Illustration: Aïda Amer/Axios
Kevin Rose, a serial entrepreneur going back to 2004's web pioneer Digg, got tricked into giving away a bunch of very valuable NFTs on Wednesday night.
Why it matters: The multi-part scheme that began with a seemingly mundane airdrop, is a reminder of how easily even the founder of an NFT-focused company could be lured into a trap.
Details: On a Twitter Spaces on Thursday, Rose explained that the malicious airdrop was crucial to tricking him into checking out a website, which in turn was designed to trick him into giving up his tokens.
Of note: Rose keeps all his valuable NFTs on a hardware wallet which is normally offline. But he had taken it out to sell a couple of NFTs from his collection, visiting the OpenSea marketplace to authorize the items for sale.
Be smart: An airdrop is when someone sends a token to a known address, often done to promote something. Yet they can end up being valuable.
How it happened: Rose was on a phone call that he was only half paying attention to while he set up his NFT sale. So, he went to the airdrop's website while his hardware wallet was active.

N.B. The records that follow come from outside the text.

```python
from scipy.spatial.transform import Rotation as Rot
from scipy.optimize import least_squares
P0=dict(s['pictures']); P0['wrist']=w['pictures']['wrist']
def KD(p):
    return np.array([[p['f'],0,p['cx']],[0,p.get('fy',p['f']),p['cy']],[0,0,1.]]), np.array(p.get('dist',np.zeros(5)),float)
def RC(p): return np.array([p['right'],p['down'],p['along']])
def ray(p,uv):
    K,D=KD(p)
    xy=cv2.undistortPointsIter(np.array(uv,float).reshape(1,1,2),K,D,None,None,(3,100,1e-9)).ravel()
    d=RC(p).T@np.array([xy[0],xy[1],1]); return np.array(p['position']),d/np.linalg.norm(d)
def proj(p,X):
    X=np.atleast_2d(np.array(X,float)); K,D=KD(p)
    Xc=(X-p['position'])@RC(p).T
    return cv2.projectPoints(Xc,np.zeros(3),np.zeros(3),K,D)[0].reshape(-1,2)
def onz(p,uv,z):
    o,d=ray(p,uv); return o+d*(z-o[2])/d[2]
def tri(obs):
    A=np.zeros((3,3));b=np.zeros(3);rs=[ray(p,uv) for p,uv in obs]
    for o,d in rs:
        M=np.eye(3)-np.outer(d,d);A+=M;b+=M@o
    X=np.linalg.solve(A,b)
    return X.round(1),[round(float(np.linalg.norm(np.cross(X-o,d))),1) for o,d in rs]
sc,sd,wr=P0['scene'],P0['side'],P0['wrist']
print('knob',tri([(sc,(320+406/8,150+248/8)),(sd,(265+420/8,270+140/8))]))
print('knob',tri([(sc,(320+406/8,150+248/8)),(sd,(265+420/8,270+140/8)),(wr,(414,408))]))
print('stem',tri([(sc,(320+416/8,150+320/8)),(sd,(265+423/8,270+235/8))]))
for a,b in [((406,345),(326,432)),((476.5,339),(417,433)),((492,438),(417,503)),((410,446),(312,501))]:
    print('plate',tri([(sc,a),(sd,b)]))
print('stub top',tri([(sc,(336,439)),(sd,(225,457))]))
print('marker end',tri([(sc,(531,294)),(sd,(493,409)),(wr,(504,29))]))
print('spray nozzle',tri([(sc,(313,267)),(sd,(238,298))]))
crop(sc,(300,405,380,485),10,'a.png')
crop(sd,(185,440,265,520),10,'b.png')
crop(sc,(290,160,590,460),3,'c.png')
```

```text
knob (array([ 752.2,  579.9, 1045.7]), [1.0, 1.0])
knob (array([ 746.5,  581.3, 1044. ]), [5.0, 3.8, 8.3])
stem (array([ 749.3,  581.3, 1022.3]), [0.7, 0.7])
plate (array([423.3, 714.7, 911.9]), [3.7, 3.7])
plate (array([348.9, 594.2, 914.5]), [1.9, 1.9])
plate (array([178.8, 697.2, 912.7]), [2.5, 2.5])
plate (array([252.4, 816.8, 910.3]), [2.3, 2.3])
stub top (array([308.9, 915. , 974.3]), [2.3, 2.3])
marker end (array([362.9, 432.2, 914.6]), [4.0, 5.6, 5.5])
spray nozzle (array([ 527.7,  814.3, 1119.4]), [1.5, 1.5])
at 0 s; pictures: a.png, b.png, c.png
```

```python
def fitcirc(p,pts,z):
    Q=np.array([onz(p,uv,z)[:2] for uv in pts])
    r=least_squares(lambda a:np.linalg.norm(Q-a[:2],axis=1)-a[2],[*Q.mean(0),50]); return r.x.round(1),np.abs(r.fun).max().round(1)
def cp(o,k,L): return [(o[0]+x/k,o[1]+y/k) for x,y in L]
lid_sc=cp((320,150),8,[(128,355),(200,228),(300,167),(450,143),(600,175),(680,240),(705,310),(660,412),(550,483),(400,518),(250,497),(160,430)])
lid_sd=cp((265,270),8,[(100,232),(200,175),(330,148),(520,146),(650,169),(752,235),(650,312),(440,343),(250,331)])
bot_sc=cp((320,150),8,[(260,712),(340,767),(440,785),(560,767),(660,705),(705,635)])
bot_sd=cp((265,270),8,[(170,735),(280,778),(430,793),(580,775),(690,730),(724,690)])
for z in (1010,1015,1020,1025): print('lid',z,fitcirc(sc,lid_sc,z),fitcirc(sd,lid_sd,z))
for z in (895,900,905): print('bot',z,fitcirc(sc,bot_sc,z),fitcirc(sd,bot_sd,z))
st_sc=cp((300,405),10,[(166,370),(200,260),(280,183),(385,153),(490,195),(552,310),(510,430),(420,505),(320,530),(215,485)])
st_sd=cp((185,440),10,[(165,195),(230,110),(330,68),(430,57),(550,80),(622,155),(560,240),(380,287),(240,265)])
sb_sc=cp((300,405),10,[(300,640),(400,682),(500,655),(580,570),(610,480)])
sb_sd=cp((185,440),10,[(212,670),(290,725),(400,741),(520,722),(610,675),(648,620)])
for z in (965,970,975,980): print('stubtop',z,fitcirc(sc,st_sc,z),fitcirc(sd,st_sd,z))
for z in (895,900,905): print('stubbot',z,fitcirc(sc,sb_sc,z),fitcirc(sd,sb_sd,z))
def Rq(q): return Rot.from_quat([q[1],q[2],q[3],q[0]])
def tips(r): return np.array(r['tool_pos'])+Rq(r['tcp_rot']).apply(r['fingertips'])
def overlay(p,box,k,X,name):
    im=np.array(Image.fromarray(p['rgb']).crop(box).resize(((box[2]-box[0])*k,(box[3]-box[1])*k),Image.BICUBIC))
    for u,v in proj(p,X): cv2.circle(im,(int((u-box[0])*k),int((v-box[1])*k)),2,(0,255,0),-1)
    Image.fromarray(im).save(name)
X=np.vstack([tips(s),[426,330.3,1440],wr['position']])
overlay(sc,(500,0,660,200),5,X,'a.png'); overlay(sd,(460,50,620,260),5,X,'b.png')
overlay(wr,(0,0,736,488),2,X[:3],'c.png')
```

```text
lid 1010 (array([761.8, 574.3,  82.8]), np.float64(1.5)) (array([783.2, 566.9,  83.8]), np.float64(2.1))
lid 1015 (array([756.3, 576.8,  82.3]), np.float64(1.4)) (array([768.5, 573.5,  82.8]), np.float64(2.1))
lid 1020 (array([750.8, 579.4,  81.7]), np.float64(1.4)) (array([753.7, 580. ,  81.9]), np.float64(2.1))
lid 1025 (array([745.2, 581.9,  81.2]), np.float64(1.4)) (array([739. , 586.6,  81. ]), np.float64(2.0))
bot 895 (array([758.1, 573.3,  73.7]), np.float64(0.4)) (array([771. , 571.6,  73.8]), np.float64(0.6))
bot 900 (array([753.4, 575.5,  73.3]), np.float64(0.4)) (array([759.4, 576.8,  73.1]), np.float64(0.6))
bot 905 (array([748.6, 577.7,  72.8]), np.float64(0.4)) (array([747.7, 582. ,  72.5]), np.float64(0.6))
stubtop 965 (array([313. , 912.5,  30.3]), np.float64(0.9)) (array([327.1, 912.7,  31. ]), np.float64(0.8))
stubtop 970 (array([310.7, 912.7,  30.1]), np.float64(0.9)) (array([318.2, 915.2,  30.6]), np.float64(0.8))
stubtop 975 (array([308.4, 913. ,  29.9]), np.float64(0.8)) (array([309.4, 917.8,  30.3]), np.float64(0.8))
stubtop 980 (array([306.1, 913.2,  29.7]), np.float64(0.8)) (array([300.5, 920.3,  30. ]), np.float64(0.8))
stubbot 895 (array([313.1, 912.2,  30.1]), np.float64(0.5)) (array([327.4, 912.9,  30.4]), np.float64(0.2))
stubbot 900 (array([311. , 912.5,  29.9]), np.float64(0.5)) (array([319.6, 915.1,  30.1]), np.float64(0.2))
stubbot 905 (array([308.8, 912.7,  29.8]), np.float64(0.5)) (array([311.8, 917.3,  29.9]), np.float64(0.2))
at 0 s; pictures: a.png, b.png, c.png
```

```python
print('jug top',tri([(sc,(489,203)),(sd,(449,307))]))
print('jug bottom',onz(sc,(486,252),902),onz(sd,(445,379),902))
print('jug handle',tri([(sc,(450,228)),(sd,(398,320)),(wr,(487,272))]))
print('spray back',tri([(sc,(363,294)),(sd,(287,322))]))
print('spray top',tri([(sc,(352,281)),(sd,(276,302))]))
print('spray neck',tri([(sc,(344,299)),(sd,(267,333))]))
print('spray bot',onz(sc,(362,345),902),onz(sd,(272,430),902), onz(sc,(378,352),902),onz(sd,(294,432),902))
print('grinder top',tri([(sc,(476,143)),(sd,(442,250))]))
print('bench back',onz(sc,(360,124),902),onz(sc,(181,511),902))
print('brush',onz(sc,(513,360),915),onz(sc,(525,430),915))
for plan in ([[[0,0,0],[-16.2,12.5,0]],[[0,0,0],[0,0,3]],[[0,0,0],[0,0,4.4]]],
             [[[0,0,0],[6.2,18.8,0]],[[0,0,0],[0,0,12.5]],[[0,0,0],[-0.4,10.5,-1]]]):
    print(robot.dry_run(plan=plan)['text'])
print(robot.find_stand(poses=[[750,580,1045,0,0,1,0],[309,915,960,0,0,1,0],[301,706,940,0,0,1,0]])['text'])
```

And then: He found a page that seemed to indicate he should just "sign-in," which turned out to be the fatal step. He realized too late that he'd authorized much more than he meant to.
Context: The crucial point here that Rose made on the Spaces discussion was that Memes by 6529 is a very artsy NFT collection. It's not big and famous. You need to be an insider to appreciate it.
We can't know if the attacker knew they were going after Rose himself, but they could see by looking at the NFTs in his wallet that he must have been an insider.
What we're watching: Rose is now the founder of an NFT-focused company called PROOF Collective, best known for creating one of the top collections, Moonbirds.